If someone answers with a more detailed answer, I'll mark that as the correct answer.

Answer 6

What about this?

n = 3
(0..n).to_a.sample

Answer 7

Simplest answer to the question:

rand(0..n)

Answer 8

You can simply use random_number.

If a positive integer is given as n, random_number returns an integer: 0 <= random_number < n.

Use it like this:

any_number = SecureRandom.random_number(100) 

The output will be any number between 0 and 100.

Answer 9

rand(6)    #=> gives a random number between 0 and 6 inclusively 
rand(1..6) #=> gives a random number between 1 and 6 inclusively

Note that the range option is only available in newer(1.9+ I believe) versions of ruby.

Answer 10

range = 10..50

rand(range)

or

range.to_a.sample

or

range.to_a.shuffle(this will shuffle whole array and you can pick a random number by first or last or any from this array to pick random one)

Answer 11

you can do rand(range)

x = rand(1..5)

Answer 12

This link is going to be helpful regarding this;

http://ruby-doc.org/core-1.9.3/Random.html

And some more clarity below over the random numbers in ruby;

Generate an integer from 0 to 10

puts (rand() * 10).to_i

Generate a number from 0 to 10 In a more readable way

puts rand(10)

Generate a number from 10 to 15 Including 15

puts rand(10..15)

Non-Random Random Numbers

Generate the same sequence of numbers every time the program is run

srand(5)

Generate 10 random numbers

puts (0..10).map{rand(0..10)}

Answer 13

Easy way to get random number in ruby is,

def random    
  (1..10).to_a.sample.to_s
end

Answer 14

Maybe it help you. I use this in my app

https://github.com/rubyworks/facets
class String

  # Create a random String of given length, using given character set
  #
  # Character set is an Array which can contain Ranges, Arrays, Characters
  #
  # Examples
  #
  #     String.random
  #     => "D9DxFIaqR3dr8Ct1AfmFxHxqGsmA4Oz3"
  #
  #     String.random(10)
  #     => "t8BIna341S"
  #
  #     String.random(10, ['a'..'z'])
  #     => "nstpvixfri"
  #
  #     String.random(10, ['0'..'9'] )
  #     => "0982541042"
  #
  #     String.random(10, ['0'..'9','A'..'F'] )
  #     => "3EBF48AD3D"
  #
  #     BASE64_CHAR_SET =  ["A".."Z", "a".."z", "0".."9", '_', '-']
  #     String.random(10, BASE64_CHAR_SET)
  #     => "xM_1t3qcNn"
  #
  #     SPECIAL_CHARS = ["!", "@", "#", "$", "%", "^", "&", "*", "(", ")", "-", "_", "=", "+", "|", "/", "?", ".", ",", ";", ":", "~", "`", "[", "]", "{", "}", "<", ">"]
  #     BASE91_CHAR_SET =  ["A".."Z", "a".."z", "0".."9", SPECIAL_CHARS]
  #     String.random(10, BASE91_CHAR_SET)
  #      => "S(Z]z,J{v;"
  #
  # CREDIT: Tilo Sloboda
  #
  # SEE: https://gist.github.com/tilo/3ee8d94871d30416feba
  #
  # TODO: Move to random.rb in standard library?

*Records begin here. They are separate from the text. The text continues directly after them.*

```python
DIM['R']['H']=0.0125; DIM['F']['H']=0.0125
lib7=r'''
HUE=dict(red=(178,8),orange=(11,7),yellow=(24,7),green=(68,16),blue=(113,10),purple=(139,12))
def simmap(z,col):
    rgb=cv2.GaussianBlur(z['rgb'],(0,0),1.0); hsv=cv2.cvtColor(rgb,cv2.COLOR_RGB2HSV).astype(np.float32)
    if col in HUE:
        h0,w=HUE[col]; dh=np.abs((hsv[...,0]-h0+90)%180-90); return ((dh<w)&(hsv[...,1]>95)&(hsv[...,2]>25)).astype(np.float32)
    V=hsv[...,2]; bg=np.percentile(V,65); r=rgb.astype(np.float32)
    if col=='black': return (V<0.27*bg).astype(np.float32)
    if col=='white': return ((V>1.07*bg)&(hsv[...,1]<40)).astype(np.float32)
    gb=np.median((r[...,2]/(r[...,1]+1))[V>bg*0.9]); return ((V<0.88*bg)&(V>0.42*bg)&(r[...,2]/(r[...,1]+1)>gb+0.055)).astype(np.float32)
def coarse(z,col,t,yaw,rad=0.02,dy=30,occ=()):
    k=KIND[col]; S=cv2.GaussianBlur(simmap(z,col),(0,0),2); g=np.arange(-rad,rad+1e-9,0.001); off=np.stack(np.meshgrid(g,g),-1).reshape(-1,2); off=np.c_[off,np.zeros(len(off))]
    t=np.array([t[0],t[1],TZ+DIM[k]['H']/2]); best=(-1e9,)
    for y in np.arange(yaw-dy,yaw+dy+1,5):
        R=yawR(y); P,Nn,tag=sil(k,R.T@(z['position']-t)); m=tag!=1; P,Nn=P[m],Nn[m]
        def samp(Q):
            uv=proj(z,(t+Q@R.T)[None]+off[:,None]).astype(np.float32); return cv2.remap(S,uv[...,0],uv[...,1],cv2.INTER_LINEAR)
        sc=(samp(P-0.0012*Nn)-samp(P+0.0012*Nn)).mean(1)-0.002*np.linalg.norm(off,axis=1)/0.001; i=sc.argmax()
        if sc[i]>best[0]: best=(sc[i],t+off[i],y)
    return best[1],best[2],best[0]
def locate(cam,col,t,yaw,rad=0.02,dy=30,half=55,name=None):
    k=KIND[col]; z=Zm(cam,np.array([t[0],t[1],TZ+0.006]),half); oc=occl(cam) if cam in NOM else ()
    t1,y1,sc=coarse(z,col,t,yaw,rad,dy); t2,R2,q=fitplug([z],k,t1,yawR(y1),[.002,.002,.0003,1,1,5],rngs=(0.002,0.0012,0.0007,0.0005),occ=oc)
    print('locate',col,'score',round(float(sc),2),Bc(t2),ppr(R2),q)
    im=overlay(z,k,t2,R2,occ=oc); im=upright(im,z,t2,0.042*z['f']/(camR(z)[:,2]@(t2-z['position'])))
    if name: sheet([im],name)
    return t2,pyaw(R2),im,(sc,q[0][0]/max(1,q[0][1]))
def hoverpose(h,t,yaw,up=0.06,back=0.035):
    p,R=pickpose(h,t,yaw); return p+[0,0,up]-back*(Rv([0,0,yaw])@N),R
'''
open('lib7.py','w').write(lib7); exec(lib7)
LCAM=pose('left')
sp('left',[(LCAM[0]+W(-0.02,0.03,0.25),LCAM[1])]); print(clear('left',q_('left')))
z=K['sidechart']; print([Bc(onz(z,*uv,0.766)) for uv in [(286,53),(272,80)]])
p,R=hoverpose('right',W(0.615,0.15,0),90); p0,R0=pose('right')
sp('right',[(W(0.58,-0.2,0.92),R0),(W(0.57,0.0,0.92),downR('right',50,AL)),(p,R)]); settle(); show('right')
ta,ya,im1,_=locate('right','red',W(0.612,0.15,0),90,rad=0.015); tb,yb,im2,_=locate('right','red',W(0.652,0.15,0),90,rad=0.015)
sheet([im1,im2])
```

  def self.random(len=32, character_set = ["A".."Z", "a".."z", "0".."9"])
    chars = character_set.map{|x| x.is_a?(Range) ? x.to_a : x }.flatten
    Array.new(len){ chars.sample }.join
  end

end

https://github.com/rubyworks/facets/blob/5569b03b4c6fd25897444a266ffe25872284be2b/lib/core/facets/string/random.rb

It works fine for me

Answer 15

How about this one?

num = Random.new
num.rand(1..n)

Answer 16

Don't forget to seed the RNG with srand() first.

Answer 17

Try array#shuffle method for randomization

array = (1..10).to_a
array.shuffle.first

Answer 18

You can use ruby rand method for this like below:

rand(n+1)

You need to use n+1 as the rand method returns any random number greater than or equal to 0 but less than the passed parameter value.